Meine kleine Liste  umfaßt inzwischen 18 Namen mit kurzen Angaben zur Verleihungsbegründung.

Hier mal wieder ein neues Update mit den neu hinzugekommenen Angaben:

Flugkapitän Hanna Reitsch
geboren am 29. März 1912 in Hirschberg / Schlesien
verstorben am 24. August 1979 in Frankfurt am Main

EK II am 28. März 1941 (1. Verleihung im WK II)
EK I am 5. November 1942 (1. Verleihung im WK II)

Die Auszeichnungen erfolgten als Anerkennung unter anderem für ihre zahlreiche Testflüge und ihre Verdienste als Flugzeugführerin

weitere Auszeichnungen:
u.a. Flugzeugführer- und Beobachterabzeichen in Gold mit Brillanten


DRK-Schwester Elfriede Wnuk

EK II am 19. September 1942 (2. Verleihung im WK II)

Die Verleihung erfolgte infolge ihres tapferen Verhaltens während eines sowjetischen Fliegerangriffes im rückwärtigen Abschnitt der mittleren Ostfront, bei dem sie ein Bein verlor.

weitere Auszeichnungen:
Verwundetenabzeichen in Silber, Ostmedaille


DRK-Schwester Marga Droste
geboren am 9. April 1915

EK II im September 1942 (3. Verleihung im WK II)
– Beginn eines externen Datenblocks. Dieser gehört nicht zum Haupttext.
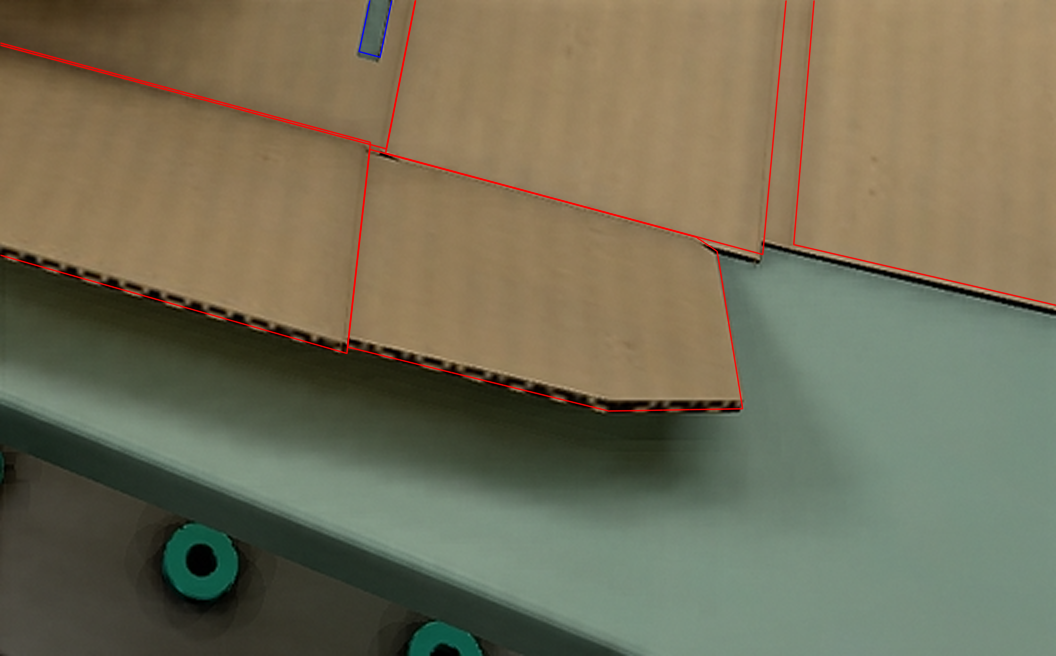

Die Verleihung erfolgte infolge ihres tapferen Verhaltens während eines britischen Luftangriffes auf Wilhelmshaven, bei dem sie verwundete deutsche Soldaten aus einem Marinelazarett unter Einsatz des eigenen Lebens rettete. Dabei erlitt sie selbst Verwundungen.


Flugkapitän Melitta Klara Schenk Gräfin von Stauffenberg
geboren am 9. Januar 1903 in Krotoschin / Posen
gefallen am 8. April 1945 im Raum Straubing

EK II am 22. Januar 1943 (4. Verleihung im WK II)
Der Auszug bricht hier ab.